NEW YORK, Consumers and politicians may be annoyed at high oil prices, but they aren’t persuading Exxon Mobil (XOM.N) or Chevron (CVX.N) to increase production dramatically. Neither firm posted big increases in output last quarter despite surges in commodity prices caused by the Ukrainian conflict. That’s a rational decision based on the outlook for future prices and investor pressures. But it won’t make them friends in the court of public opinion.
Take Chevron. The firm’s quarterly profit more than quadrupled in the first quarter compared to a year ago to $6.3 billion. Yet production was flat between the two periods, at 3.1 million barrels per day of oil and other commodities. Sure, the $313 billion firm run by Mike Wirth says capital expenditures and acquisitions, including affiliates, will be more than 50% higher this year, as the company ramps up shale production in the Permian. But that’s still less than it spent in 2019, when the price of West Texas Intermediate oil averaged about half what it is today.

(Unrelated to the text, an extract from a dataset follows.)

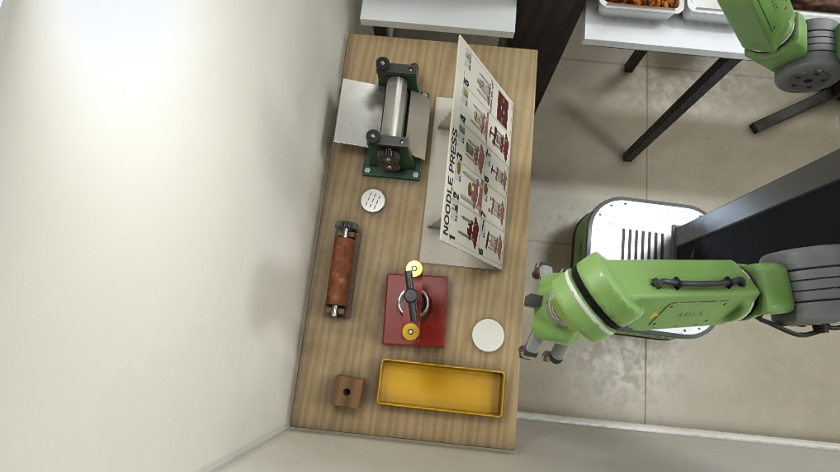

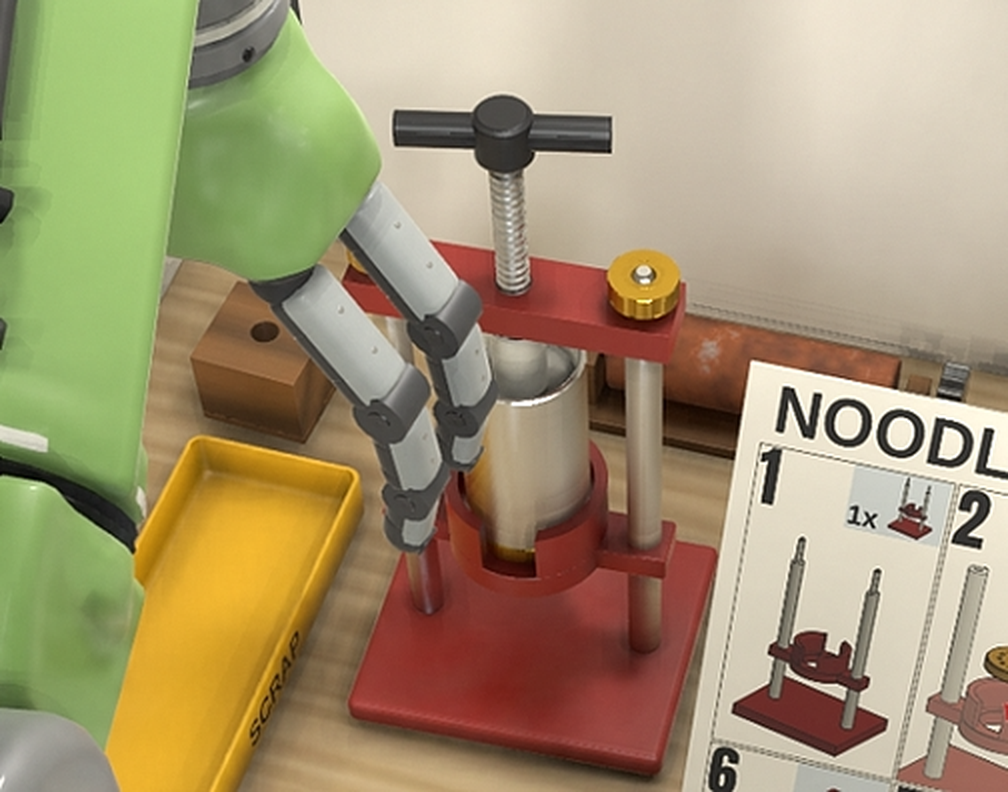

Exxon is similar. While the $365 billion firm’s bottom line took a hit from a $3.4 billion after-tax charge on its Russia Sakhalin-1 operation, profit still doubled. Yet production at 3.7 million barrels a day of oil equivalent was the same as the first quarter last year. Likewise, it’s investing in shale and expects to lift Permian production by 25% this year compared to 2021. But its capital expenditures are similarly growing at a slower pace than in 2019.
One explanation is the market’s skepticism that the price of oil in the future will remain as high. The price of WTI for May 2023 is around $88 per barrel, and lower at dates beyond that, a somewhat rare market phenomenon known as backwardation. So companies have the incentive to increase production from sources that can be profitable quickly, like shale. But investments in higher cost, slower-to-ramp megaprojects aren’t ideal. Moreover, investors who have previously been burned by oil firms’ overexuberance, are pressuring firms to be cautious and are stressing the importance to return cash.
The big firms are listening, with Exxon just upping its share buyback program to $30 billion. That won’t comfort customers filling up at the pump, or politicians like Senate Majority Leader Chuck Schumer, who has complained the firms’ should rein in buybacks that do nothing to deal with high oil prices.